The Wisconsin Public Service Commission (PSC) has rejected a proposal by the Citizens Utility Board (CUB) to impose a new utility rate structure that would have increased steam rates for downtown Milwaukee customers by more than 60 percent over the next five years.
The ruling was a key win for employers in the heart of the southeastern Wisconsin economy according to Tim Sheehy, president of the Metropolitan Milwaukee Association of Commerce (MMAC).
“The massive rate hikes proposed by CUB would have had a serious negative impact on both residential and business customers in downtown Milwaukee,” said Sheehy. “Making the heart of Milwaukee a high-cost island would have had a chilling effect on our regional economic competitiveness.”
CUB had sought a new rate structure that would have shifted a greater portion of the cost for operating We Energies’ Menomonee Valley Power Plant onto the backs of downtown steam customers. The CUB proposal before the commission would have resulted in a net steam rate increase of 60.67 percent for downtown Milwaukee customers by 2017.
The MMAC led a group of downtown steam users including Marquette University, Northwestern Mutual Life Insurance Co.

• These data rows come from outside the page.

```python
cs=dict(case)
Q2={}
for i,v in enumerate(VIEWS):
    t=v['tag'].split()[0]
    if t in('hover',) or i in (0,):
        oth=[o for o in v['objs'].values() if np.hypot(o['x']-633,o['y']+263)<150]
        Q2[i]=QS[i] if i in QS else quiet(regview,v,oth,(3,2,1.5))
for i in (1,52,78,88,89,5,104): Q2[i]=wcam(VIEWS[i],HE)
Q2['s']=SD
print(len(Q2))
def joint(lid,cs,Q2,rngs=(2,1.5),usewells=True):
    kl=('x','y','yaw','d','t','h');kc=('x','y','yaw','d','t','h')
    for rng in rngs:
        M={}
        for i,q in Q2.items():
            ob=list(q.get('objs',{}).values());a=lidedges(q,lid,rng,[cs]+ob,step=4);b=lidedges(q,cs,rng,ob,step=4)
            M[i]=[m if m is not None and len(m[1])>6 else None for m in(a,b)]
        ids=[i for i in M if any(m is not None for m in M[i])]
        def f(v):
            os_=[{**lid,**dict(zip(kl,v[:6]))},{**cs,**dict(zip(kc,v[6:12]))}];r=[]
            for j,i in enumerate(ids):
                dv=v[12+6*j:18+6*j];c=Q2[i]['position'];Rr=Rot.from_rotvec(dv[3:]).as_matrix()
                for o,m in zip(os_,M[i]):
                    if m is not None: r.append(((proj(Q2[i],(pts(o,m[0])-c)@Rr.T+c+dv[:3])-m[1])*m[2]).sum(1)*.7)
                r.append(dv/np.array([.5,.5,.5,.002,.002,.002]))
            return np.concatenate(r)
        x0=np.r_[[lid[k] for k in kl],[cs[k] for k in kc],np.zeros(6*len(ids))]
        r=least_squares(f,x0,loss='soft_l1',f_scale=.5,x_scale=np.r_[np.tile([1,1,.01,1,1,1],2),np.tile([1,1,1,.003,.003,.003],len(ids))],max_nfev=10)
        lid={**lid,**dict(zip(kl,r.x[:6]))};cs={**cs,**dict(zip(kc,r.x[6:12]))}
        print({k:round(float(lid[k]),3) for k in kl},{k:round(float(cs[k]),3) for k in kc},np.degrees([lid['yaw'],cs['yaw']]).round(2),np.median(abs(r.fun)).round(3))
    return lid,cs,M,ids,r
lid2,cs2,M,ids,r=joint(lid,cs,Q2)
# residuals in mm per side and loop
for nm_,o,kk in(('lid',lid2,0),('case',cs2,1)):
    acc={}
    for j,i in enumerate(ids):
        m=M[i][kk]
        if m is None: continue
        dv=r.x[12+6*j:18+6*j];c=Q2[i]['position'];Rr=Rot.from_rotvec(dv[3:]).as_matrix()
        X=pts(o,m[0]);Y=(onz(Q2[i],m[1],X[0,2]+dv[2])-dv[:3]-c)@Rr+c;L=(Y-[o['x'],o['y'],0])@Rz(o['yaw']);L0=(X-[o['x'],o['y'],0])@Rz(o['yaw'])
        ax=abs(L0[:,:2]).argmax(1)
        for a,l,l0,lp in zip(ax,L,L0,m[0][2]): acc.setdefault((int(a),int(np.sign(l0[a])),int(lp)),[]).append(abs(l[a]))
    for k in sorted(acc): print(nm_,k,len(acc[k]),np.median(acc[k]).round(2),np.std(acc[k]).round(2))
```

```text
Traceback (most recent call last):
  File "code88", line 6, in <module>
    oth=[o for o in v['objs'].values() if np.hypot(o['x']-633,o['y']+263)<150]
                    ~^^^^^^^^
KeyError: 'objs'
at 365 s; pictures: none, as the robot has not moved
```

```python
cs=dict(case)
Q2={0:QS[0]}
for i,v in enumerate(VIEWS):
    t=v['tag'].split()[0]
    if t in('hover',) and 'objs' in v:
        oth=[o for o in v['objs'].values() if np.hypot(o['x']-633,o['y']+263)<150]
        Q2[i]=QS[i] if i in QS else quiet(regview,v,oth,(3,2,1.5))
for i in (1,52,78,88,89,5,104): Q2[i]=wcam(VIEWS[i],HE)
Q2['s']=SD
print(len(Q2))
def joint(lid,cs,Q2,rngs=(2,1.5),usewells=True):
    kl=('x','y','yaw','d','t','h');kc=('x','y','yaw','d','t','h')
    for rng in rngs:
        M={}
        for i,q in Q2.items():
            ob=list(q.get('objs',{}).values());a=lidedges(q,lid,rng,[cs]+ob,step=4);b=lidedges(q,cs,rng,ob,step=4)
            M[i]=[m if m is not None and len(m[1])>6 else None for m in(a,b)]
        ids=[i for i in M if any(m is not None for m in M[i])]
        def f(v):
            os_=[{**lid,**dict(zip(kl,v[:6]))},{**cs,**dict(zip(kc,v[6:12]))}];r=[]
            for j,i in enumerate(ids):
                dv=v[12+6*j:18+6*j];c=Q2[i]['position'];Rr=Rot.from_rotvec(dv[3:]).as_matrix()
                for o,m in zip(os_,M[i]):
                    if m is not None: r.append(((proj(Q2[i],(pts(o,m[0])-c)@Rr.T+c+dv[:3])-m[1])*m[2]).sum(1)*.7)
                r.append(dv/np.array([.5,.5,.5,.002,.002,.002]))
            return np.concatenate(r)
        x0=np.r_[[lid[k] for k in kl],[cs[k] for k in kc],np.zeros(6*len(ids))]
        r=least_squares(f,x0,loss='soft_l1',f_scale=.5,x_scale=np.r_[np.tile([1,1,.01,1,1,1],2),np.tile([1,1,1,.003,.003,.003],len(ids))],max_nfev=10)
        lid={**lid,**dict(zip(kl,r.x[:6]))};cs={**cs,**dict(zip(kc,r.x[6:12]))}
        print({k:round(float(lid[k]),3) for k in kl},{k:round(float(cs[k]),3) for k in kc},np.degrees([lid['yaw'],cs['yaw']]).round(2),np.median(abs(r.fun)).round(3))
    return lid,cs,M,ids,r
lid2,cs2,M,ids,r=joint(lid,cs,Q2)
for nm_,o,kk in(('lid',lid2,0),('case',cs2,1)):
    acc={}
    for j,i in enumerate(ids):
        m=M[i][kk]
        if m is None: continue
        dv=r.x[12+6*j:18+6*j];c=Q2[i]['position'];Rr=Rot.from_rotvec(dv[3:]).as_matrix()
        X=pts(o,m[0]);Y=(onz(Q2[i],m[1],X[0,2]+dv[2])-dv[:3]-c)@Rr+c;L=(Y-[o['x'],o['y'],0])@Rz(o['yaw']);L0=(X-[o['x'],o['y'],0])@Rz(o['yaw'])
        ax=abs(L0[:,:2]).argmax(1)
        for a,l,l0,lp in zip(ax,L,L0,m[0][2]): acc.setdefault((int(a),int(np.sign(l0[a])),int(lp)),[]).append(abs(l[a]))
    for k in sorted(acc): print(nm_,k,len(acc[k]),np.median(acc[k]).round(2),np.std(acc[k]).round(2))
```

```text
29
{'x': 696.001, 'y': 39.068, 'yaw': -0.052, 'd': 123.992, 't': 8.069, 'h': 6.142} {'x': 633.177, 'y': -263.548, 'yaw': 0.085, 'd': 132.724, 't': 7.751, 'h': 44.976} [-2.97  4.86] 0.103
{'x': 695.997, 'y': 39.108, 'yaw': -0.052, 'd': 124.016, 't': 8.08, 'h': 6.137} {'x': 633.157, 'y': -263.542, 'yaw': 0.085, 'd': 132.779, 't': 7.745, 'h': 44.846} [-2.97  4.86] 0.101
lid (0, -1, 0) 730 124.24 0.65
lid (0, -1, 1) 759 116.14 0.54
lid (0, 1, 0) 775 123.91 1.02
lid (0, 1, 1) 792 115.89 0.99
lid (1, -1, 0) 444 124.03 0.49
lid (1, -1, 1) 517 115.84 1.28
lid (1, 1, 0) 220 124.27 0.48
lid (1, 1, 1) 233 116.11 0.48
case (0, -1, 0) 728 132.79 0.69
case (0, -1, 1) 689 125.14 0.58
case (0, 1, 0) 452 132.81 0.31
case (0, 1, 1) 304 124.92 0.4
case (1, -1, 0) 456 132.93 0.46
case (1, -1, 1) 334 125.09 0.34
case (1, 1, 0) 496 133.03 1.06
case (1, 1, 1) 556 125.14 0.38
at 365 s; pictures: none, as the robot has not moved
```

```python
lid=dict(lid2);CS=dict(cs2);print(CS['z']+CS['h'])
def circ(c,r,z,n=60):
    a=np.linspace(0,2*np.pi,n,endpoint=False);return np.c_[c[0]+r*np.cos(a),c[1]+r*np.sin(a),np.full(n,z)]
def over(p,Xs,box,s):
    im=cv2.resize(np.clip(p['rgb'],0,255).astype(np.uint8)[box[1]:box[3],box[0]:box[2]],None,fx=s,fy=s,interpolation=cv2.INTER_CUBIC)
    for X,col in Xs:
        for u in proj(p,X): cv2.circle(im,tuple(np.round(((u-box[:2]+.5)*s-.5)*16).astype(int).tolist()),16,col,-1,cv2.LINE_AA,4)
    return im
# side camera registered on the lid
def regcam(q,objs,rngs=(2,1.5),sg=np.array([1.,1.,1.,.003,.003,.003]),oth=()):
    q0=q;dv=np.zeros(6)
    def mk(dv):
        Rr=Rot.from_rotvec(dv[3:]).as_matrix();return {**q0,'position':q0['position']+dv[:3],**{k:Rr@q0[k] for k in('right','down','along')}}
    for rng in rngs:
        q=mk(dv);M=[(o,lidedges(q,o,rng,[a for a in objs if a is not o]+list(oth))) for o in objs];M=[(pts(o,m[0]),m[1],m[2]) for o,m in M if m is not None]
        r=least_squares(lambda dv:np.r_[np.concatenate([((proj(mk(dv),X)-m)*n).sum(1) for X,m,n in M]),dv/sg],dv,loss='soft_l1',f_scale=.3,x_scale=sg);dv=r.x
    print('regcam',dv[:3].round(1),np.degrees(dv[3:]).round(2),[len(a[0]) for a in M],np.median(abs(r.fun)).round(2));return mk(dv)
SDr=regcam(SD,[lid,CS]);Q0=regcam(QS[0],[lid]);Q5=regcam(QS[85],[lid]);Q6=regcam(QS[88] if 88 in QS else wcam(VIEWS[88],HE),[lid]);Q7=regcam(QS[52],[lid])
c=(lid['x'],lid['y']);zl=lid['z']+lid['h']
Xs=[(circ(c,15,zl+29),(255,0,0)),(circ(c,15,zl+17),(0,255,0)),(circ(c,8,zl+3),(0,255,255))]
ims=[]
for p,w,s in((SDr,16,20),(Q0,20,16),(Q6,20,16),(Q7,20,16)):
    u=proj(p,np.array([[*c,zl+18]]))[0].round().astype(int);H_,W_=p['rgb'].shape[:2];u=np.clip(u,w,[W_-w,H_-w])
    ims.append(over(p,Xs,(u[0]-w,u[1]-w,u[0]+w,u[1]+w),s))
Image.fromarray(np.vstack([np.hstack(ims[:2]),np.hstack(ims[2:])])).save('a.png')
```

Inc. and Aurora Healthcare in an effort to intervene at the PSC to block this proposed change.
The coalition argued that the CUB proposal would have a significant and disproportionately negative impact on downtown steam users while providing nearly no significant cost reductions for electric customers. The group feared the rate shock would drive businesses out of downtown or off the steam grid, reducing the number of customers sharing the cost of the system and thereby increasing the cost burden of the new rate structure even further.
Sheehy gave the PSC credit for giving the issue careful review and coming to the best decision for the broadest segment of utility customers.